During the autonomous mode, the simulator accepts input values on the local host port 4567. Consequently, we execute our trained model, feeding it with input images in real-time. The model then predicts the steering angle, which is subsequently relayed back to the simulator for execution.

WORKING

What kind of data do we have ?

IMG folder

Within this folder, you'll find all the images recorded while navigating the car on the map during training mode. Each image is named based on its respective camera position.

Tabular data

Following that, there is a CSV file containing the image locations in the first three columns, corresponding to the three cameras. Additionally, the file contains numerical data such as throttle, speed, and steering angle in subsequent columns.

Proposed pipeline

In the image below, we can observe the pipeline that will be utilized to predict the steering angle.
The preprocessed image from the camera serves as input to the deep neural network, which subsequently predicts the steering angle of the vehicle.

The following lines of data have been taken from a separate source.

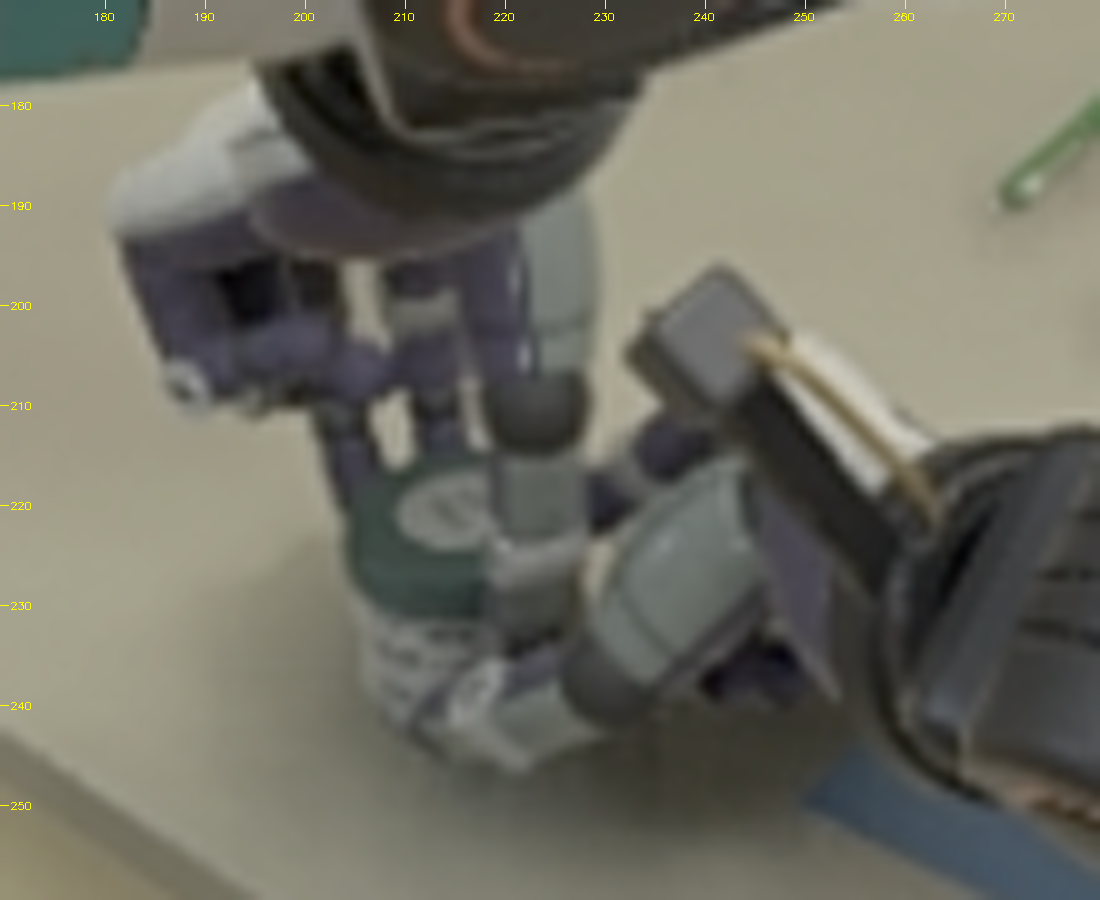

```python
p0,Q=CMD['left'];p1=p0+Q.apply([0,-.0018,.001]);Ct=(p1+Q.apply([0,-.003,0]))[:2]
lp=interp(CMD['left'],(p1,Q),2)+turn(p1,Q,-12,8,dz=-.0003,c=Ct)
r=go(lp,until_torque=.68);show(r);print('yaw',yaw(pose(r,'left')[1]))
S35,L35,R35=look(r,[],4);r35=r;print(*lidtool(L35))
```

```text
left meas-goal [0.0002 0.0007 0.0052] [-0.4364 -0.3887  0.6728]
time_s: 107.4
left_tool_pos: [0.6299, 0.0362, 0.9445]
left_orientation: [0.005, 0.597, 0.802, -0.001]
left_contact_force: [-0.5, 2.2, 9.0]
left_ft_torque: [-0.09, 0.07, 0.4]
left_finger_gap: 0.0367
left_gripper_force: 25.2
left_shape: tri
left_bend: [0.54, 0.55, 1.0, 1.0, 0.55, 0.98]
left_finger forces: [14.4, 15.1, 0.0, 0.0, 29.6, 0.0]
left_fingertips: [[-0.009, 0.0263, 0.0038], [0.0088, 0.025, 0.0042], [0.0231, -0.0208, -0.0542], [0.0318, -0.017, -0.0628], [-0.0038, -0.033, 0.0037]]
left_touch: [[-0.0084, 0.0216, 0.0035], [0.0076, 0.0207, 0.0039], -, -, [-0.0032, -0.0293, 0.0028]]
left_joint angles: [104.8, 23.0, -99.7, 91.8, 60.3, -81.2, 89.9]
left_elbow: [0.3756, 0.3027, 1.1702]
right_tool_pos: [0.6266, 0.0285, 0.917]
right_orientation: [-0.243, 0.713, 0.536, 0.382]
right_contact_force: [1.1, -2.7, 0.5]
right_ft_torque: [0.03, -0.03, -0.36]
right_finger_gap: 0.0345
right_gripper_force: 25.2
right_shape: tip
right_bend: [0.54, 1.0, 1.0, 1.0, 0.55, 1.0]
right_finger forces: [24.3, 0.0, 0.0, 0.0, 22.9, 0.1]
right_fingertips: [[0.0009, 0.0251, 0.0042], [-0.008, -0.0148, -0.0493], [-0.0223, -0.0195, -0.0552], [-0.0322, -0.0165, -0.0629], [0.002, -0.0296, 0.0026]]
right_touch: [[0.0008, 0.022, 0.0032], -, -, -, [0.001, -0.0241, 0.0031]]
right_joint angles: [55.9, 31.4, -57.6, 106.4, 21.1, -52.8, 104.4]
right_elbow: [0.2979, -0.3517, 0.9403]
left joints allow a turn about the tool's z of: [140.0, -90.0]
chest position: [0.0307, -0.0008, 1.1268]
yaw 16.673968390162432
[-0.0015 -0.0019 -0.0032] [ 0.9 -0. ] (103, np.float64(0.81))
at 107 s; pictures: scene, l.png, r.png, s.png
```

Simple exploratory data analysis

Now that we've identified our prediction target, namely the steering angle, we can conduct an exploratory data analysis to gain insights into the distribution of the data points we'll be predicting.
Since our implementation does not utilize any additional numerical or categorical data, our analysis will focus solely on the steering angle.
In the histogram below, we observe that the data points with a steering angle of zero are more numerous compared to other steering angles. This imbalance in the steering angle data is evident.
This imbalance is attributed to the likelihood of driving the car primarily in a straight line during data recording. Consequently, the steering angle remains close to zero for a significant portion of the time.

Histogram plot of steering angle values before removing excess data

To address this imbalance, we attempt to balance the data by limiting the number of data points in each bin of the histogram. Specifically, we cap the data points in each bin at 400 samples. The resulting distribution of the histogram is displayed below. Notably, we observe that the distribution now resembles a more normal or Gaussian distribution.

Histogram plot of steering angle values after removing excess data

Image augmentation & preprocessing

We possess images captured from three cameras: left, center, and right. It's crucial to rectify the images from the left and right cameras concerning the center camera. This involves determining the adjustment needed for the left steering angle to align with the center, and similarly for the right camera. For the left camera, we add 0.15 to the steering angle, while for the right camera image, we subtract 0.15 from the steering angle.
Now that we have the images and their corresponding steering angle we have our data ready to be split for training and testing.
We apply various data augmentation techniques like rotation, flipping, pan to enrich the training data.
The images must undergo preprocessing before training. Initially, we crop the images to remove unnecessary backgrounds such as trees. Subsequently, we apply Gaussian blur. Finally, we convert the image to YUV format, as required by the CNN network proposed by NVIDIA. An example of an image in YUV format is depicted below.

Original RAW image vs preprocessed image

Implementing the CNN architecture & training

Now that the data is prepared, we proceed to construct the CNN architecture as depicted in the image below. This architecture, proposed by NVIDIA, forms the backbone of our model. However, it's important to note that in the code, we do not utilize all layers due to time and space constraints while utilizing the free GPU on Google Colab.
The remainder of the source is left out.